Sometimes you encounter someone who resembles the person you harmed — same role, same vulnerability, same situation — and you have an opportunity to behave differently than you did. Take the opportunity. This is not a substitution; you are not paying off the old debt by being kind to a stranger. But you are demonstrating, to yourself and to the world, that the pattern is genuinely interrupted. Each instance is small. The cumulative weight is significant. Over years, the world contains a number of small instances of you choosing differently than you used to. This is what living amends produces: not a single repaired relationship but a slow re-shaping of how you move through every relationship. It is unglamorous and it is the actual work.

When the amends is, finally, enough

There is no certificate. The amends is enough when the pattern is genuinely no longer operative — when the situations that used to activate it can occur and you can simply respond differently, without effort, because you have become a different person. This usually takes years, sometimes decades, and it is rarely complete. You will likely carry traces of the old pattern for the rest of your life, milder versions, occasional flares. That is acceptable. The amends does not require perfection; it requires honest, sustained reduction. When you can look at your conduct and say truthfully that the harm you did to the unreachable person is no longer something you are doing to anyone else, the amends has done what it can do.

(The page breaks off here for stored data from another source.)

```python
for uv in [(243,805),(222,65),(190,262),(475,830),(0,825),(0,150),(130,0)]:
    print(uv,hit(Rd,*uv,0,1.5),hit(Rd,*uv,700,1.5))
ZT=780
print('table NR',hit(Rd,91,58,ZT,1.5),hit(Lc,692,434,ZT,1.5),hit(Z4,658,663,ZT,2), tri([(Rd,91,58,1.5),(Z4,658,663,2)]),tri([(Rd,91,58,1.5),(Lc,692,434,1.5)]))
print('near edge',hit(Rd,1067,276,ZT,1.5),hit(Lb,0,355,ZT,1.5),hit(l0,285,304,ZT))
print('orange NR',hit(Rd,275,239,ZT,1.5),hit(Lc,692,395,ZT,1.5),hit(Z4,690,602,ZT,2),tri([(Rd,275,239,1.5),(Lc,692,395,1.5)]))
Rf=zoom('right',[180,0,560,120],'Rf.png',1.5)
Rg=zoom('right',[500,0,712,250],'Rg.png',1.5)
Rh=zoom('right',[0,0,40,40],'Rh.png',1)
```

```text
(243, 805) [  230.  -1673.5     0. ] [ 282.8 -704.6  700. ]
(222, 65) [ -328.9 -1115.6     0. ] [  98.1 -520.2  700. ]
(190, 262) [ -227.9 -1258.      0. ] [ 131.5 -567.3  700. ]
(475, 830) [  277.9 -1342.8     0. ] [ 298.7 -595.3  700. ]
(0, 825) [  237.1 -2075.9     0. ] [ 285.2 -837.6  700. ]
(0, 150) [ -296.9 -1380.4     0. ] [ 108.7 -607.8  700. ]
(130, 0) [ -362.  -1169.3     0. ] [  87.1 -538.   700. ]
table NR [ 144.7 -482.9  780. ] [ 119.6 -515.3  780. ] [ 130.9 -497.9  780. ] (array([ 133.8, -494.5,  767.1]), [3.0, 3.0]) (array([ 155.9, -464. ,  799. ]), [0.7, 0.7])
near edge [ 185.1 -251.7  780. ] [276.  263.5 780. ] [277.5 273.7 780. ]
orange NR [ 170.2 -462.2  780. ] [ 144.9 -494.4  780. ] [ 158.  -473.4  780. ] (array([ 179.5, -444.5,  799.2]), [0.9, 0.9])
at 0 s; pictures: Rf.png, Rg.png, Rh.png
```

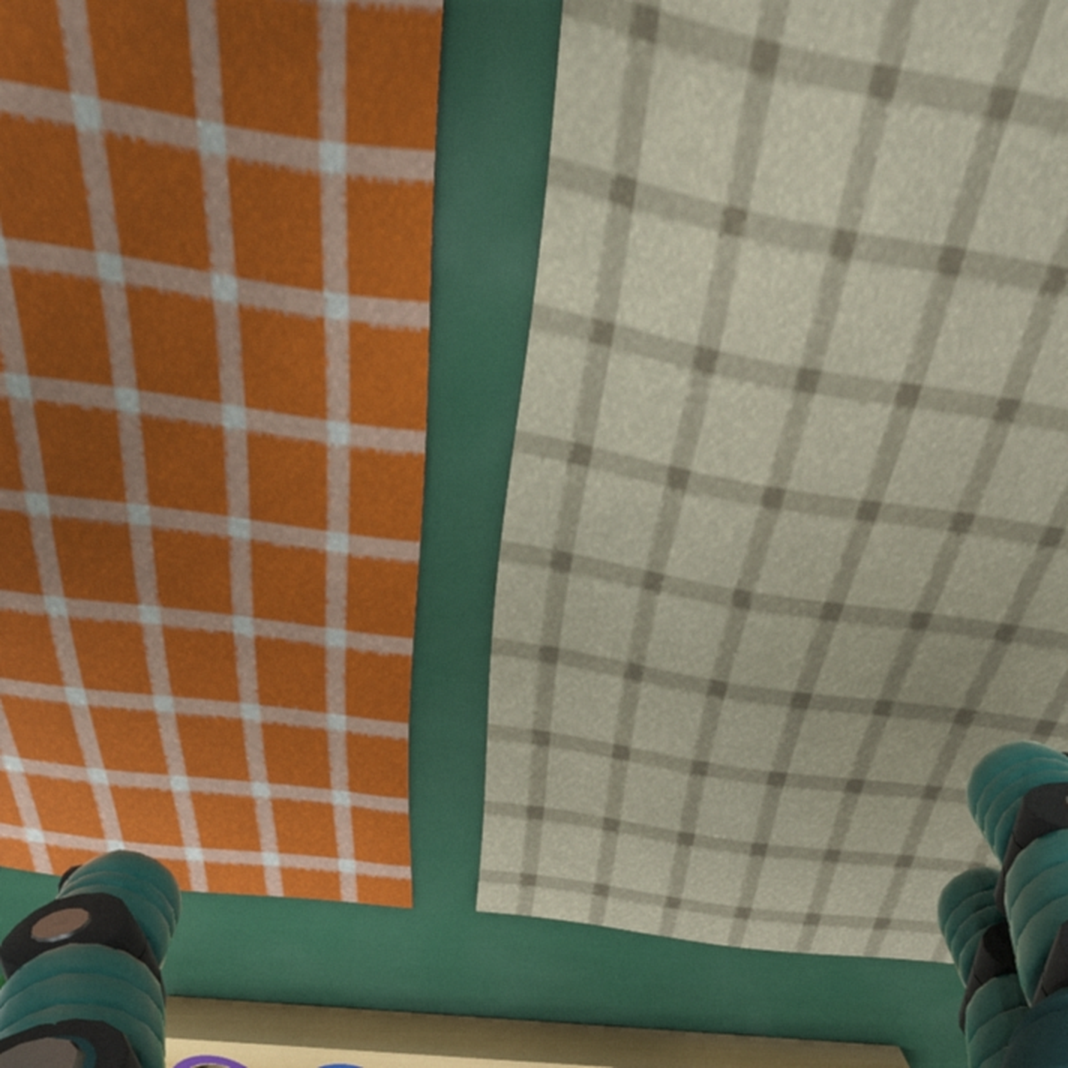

The original wound remains unhealed in them, but the source of it has been treated in you. That is the most that this form of repair can accomplish, and it is enough.

Citations

1. Lazare, Aaron. On Apology. New York: Oxford University Press, 2004. 2. Lerner, Harriet. Why Won't You Apologize? Healing Big Betrayals and Everyday Hurts. New York: Touchstone, 2017. 3. Rosenberg, Marshall B. Nonviolent Communication: A Language of Life. 3rd ed. Encinitas, CA: PuddleDancer Press, 2015. 4. Brown, Brené. Rising Strong: How the Ability to Reset Transforms the Way We Live, Love, Parent, and Lead. New York: Spiegel & Grau, 2015. 5. Mellody, Pia. Facing Codependence. New York: HarperOne, 2003. 6. Woititz, Janet G. Adult Children of Alcoholics. Deerfield Beach, FL: Health Communications, 1990. 7. Perel, Esther. The State of Affairs: Rethinking Infidelity. New York: Harper, 2017. 8. Gottlieb, Lori. Maybe You Should Talk to Someone. Boston: Houghton Mifflin Harcourt, 2019. 9. Fisher, Bruce. Rebuilding: When Your Relationship Ends. 4th ed. Atascadero, CA: Impact Publishers, 2016. 10. Anderson, Susan. The Journey from Abandonment to Healing. Rev. ed. New York: Berkley Books, 2014. 11. Johnson, Sue. Hold Me Tight: Seven Conversations for a Lifetime of Love. New York: Little, Brown Spark, 2008. 12. Williams, Florence. Heartbreak: A Personal and Scientific Journey. New York: W. W. Norton, 2022.